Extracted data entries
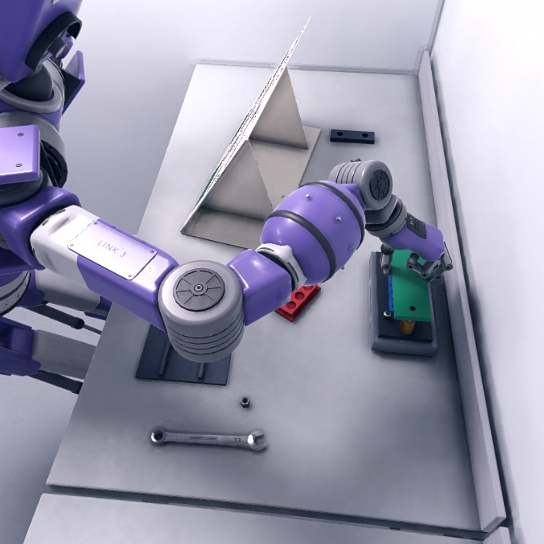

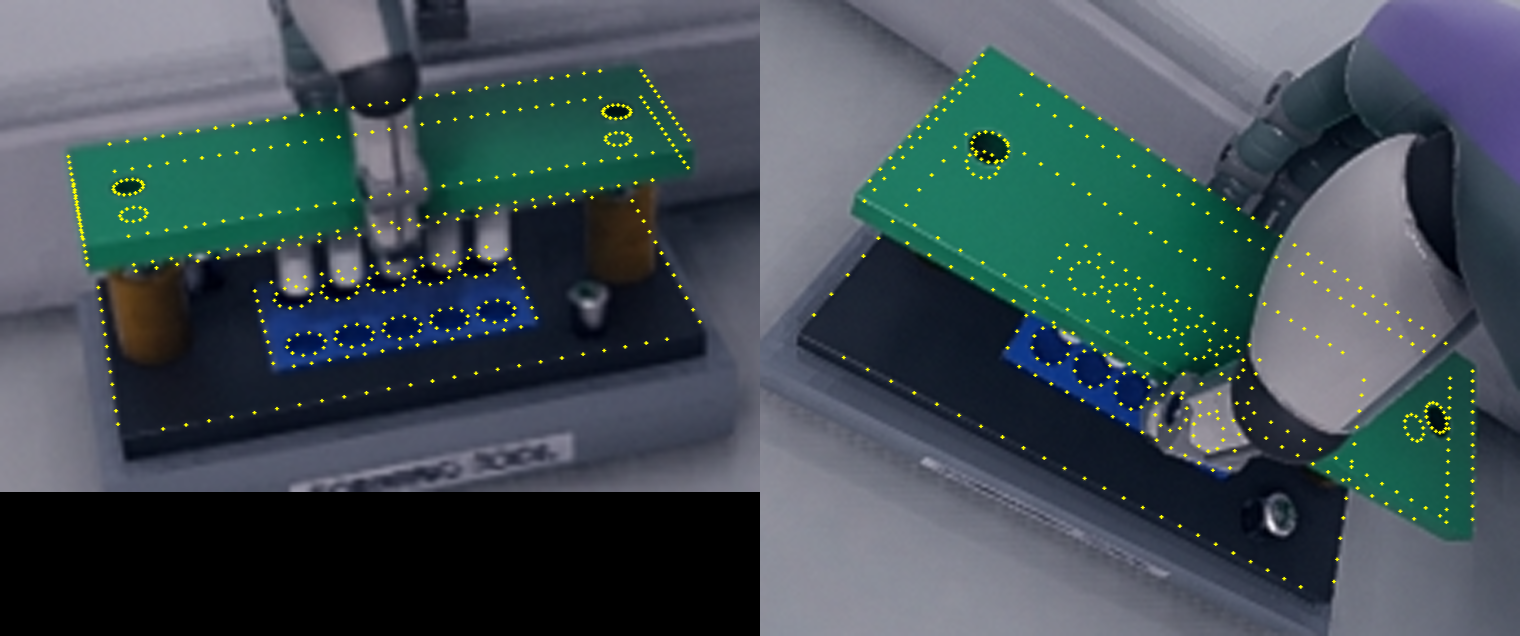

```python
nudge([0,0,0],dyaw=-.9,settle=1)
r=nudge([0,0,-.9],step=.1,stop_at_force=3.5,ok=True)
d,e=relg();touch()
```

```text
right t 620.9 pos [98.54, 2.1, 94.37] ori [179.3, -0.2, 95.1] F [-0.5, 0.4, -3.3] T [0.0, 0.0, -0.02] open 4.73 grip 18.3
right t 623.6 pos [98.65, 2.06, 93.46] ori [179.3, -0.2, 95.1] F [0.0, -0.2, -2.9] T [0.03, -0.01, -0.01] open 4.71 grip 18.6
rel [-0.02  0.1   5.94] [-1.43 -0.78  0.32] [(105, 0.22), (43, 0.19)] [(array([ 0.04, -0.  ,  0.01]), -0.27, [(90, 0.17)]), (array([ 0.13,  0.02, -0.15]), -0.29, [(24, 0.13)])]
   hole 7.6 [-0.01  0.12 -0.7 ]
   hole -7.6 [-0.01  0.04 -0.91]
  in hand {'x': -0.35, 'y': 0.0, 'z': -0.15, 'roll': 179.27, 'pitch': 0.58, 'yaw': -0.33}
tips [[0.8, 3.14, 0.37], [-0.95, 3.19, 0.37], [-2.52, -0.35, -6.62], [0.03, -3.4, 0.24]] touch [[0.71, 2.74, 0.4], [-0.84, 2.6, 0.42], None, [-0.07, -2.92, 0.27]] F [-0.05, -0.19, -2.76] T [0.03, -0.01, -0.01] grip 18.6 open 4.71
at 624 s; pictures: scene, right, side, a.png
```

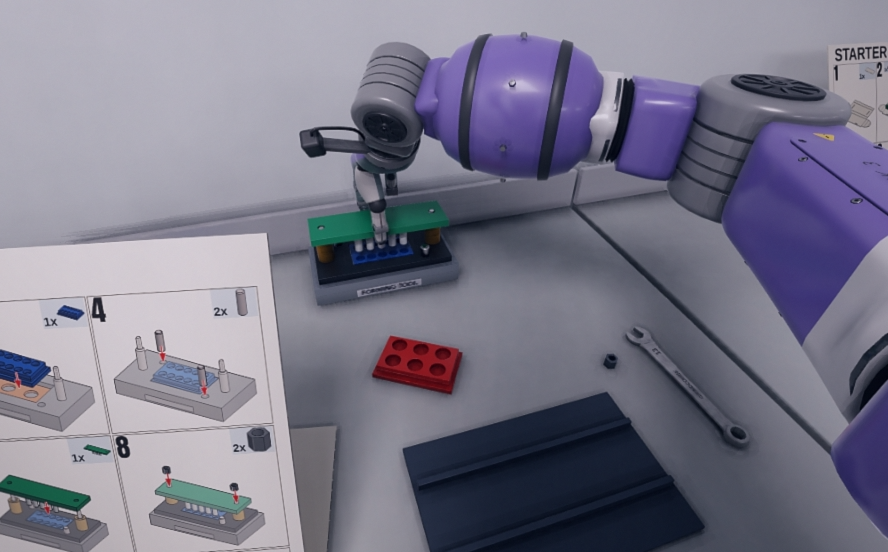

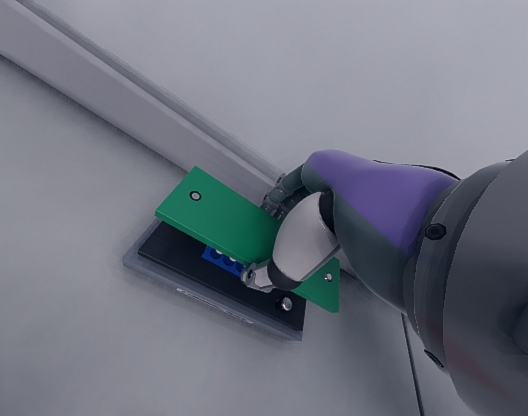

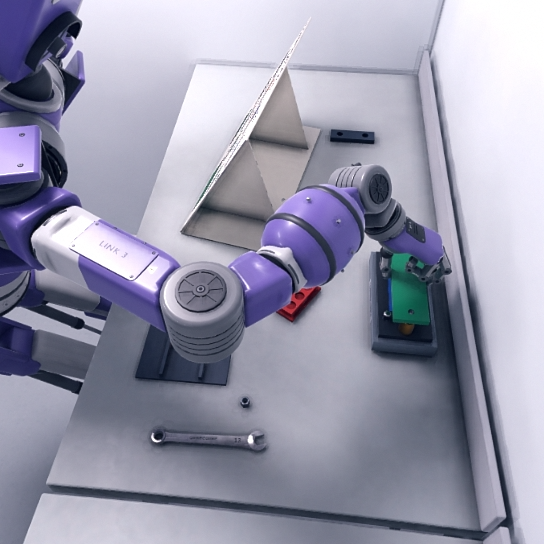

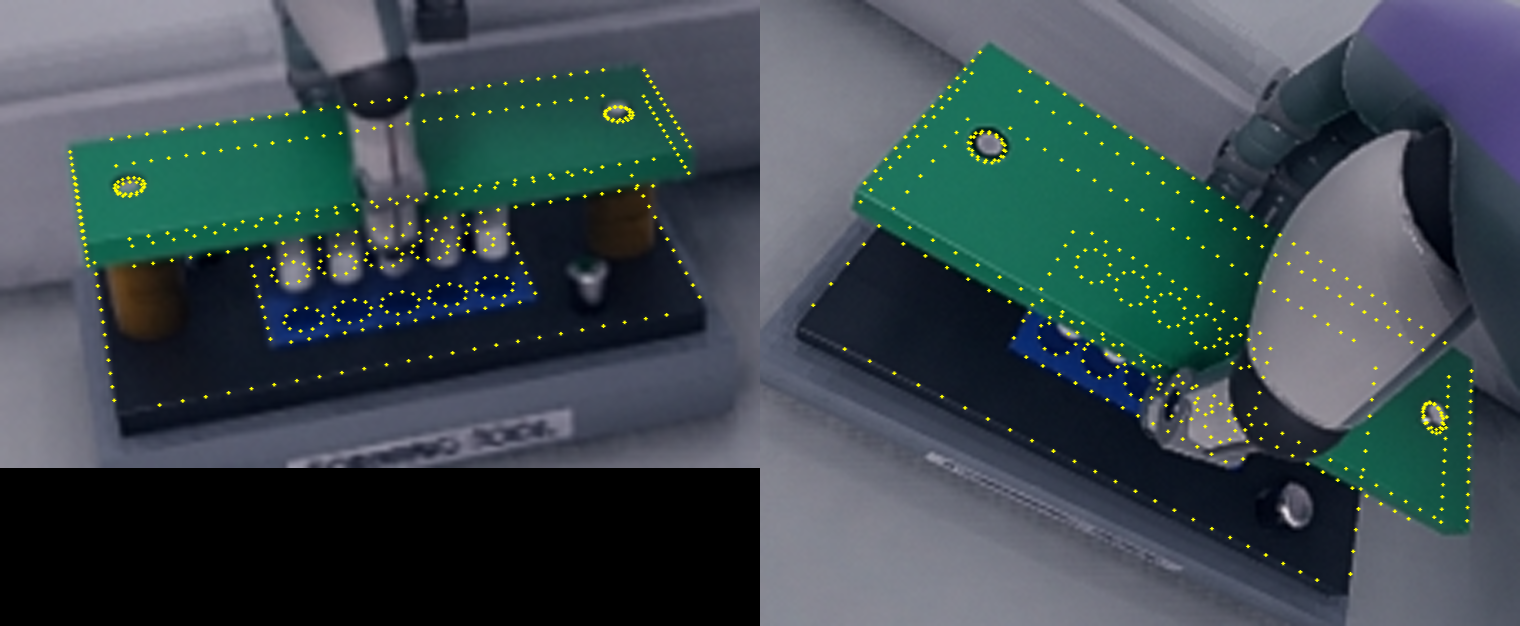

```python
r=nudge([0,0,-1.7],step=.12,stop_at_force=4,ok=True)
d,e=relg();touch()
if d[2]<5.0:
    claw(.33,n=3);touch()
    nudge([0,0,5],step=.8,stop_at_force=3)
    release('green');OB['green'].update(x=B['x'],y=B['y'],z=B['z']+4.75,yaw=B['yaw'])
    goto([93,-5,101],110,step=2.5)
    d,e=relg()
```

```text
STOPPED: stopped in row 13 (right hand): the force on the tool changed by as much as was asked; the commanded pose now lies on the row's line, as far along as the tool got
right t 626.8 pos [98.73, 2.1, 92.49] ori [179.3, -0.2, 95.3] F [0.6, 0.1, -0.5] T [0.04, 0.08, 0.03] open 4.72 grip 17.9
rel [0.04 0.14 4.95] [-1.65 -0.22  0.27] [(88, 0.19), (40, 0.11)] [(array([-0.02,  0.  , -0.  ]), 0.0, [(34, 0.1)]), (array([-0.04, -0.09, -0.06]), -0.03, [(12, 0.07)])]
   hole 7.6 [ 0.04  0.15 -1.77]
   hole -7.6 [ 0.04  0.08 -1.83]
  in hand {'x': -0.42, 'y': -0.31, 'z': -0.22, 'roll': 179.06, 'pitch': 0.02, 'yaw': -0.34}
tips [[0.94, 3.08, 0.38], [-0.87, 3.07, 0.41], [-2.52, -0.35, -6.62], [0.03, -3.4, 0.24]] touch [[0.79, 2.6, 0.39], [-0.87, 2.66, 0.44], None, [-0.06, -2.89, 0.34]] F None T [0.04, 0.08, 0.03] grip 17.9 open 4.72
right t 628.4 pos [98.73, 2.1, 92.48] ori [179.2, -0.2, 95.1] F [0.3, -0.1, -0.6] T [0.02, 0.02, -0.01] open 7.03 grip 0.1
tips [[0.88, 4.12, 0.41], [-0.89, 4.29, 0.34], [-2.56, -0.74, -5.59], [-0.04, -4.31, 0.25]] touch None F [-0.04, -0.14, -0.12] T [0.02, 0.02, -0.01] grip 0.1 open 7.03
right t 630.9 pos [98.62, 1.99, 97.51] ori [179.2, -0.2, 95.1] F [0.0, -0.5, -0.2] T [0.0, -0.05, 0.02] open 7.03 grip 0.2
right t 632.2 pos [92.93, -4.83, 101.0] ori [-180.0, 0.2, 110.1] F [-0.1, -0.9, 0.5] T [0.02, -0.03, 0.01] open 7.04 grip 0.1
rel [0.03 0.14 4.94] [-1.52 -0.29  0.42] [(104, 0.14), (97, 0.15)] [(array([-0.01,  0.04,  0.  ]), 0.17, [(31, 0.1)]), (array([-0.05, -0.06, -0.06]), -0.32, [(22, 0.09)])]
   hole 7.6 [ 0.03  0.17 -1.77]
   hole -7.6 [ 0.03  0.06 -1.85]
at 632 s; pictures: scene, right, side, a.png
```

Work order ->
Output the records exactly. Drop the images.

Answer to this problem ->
```python
nudge([0,0,0],dyaw=-.9,settle=1)
r=nudge([0,0,-.9],step=.1,stop_at_force=3.5,ok=True)
d,e=relg();touch()
```

```text
right t 620.9 pos [98.54, 2.1, 94.37] ori [179.3, -0.2, 95.1] F [-0.5, 0.4, -3.3] T [0.0, 0.0, -0.02] open 4.73 grip 18.3
right t 623.6 pos [98.65, 2.06, 93.46] ori [179.3, -0.2, 95.1] F [0.0, -0.2, -2.9] T [0.03, -0.01, -0.01] open 4.71 grip 18.6
rel [-0.02  0.1   5.94] [-1.43 -0.78  0.32] [(105, 0.22), (43, 0.19)] [(array([ 0.04, -0.  ,  0.01]), -0.27, [(90, 0.17)]), (array([ 0.13,  0.02, -0.15]), -0.29, [(24, 0.13)])]
   hole 7.6 [-0.01  0.12 -0.7 ]
   hole -7.6 [-0.01  0.04 -0.91]
  in hand {'x': -0.35, 'y': 0.0, 'z': -0.15, 'roll': 179.27, 'pitch': 0.58, 'yaw': -0.33}
tips [[0.8, 3.14, 0.37], [-0.95, 3.19, 0.37], [-2.52, -0.35, -6.62], [0.03, -3.4, 0.24]] touch [[0.71, 2.74, 0.4], [-0.84, 2.6, 0.42], None, [-0.07, -2.92, 0.27]] F [-0.05, -0.19, -2.76] T [0.03, -0.01, -0.01] grip 18.6 open 4.71
at 624 s; pictures: scene, right, side, a.png
```





```python
r=nudge([0,0,-1.7],step=.12,stop_at_force=4,ok=True)
d,e=relg();touch()
if d[2]<5.0:
    claw(.33,n=3);touch()
    nudge([0,0,5],step=.8,stop_at_force=3)
    release('green');OB['green'].update(x=B['x'],y=B['y'],z=B['z']+4.75,yaw=B['yaw'])
    goto([93,-5,101],110,step=2.5)
    d,e=relg()
```

```text
STOPPED: stopped in row 13 (right hand): the force on the tool changed by as much as was asked; the commanded pose now lies on the row's line, as far along as the tool got
right t 626.8 pos [98.73, 2.1, 92.49] ori [179.3, -0.2, 95.3] F [0.6, 0.1, -0.5] T [0.04, 0.08, 0.03] open 4.72 grip 17.9
rel [0.04 0.14 4.95] [-1.65 -0.22  0.27] [(88, 0.19), (40, 0.11)] [(array([-0.02,  0.  , -0.  ]), 0.0, [(34, 0.1)]), (array([-0.04, -0.09, -0.06]), -0.03, [(12, 0.07)])]
   hole 7.6 [ 0.04  0.15 -1.77]
   hole -7.6 [ 0.04  0.08 -1.83]
  in hand {'x': -0.42, 'y': -0.31, 'z': -0.22, 'roll': 179.06, 'pitch': 0.02, 'yaw': -0.34}
tips [[0.94, 3.08, 0.38], [-0.87, 3.07, 0.41], [-2.52, -0.35, -6.62], [0.03, -3.4, 0.24]] touch [[0.79, 2.6, 0.39], [-0.87, 2.66, 0.44], None, [-0.06, -2.89, 0.34]] F None T [0.04, 0.08, 0.03] grip 17.9 open 4.72
right t 628.4 pos [98.73, 2.1, 92.48] ori [179.2, -0.2, 95.1] F [0.3, -0.1, -0.6] T [0.02, 0.02, -0.01] open 7.03 grip 0.1
tips [[0.88, 4.12, 0.41], [-0.89, 4.29, 0.34], [-2.56, -0.74, -5.59], [-0.04, -4.31, 0.25]] touch None F [-0.04, -0.14, -0.12] T [0.02, 0.02, -0.01] grip 0.1 open 7.03
right t 630.9 pos [98.62, 1.99, 97.51] ori [179.2, -0.2, 95.1] F [0.0, -0.5, -0.2] T [0.0, -0.05, 0.02] open 7.03 grip 0.2
right t 632.2 pos [92.93, -4.83, 101.0] ori [-180.0, 0.2, 110.1] F [-0.1, -0.9, 0.5] T [0.02, -0.03, 0.01] open 7.04 grip 0.1
rel [0.03 0.14 4.94] [-1.52 -0.29  0.42] [(104, 0.14), (97, 0.15)] [(array([-0.01,  0.04,  0.  ]), 0.17, [(31, 0.1)]), (array([-0.05, -0.06, -0.06]), -0.32, [(22, 0.09)])]
   hole 7.6 [ 0.03  0.17 -1.77]
   hole -7.6 [ 0.03  0.06 -1.85]
at 632 s; pictures: scene, right, side, a.png
```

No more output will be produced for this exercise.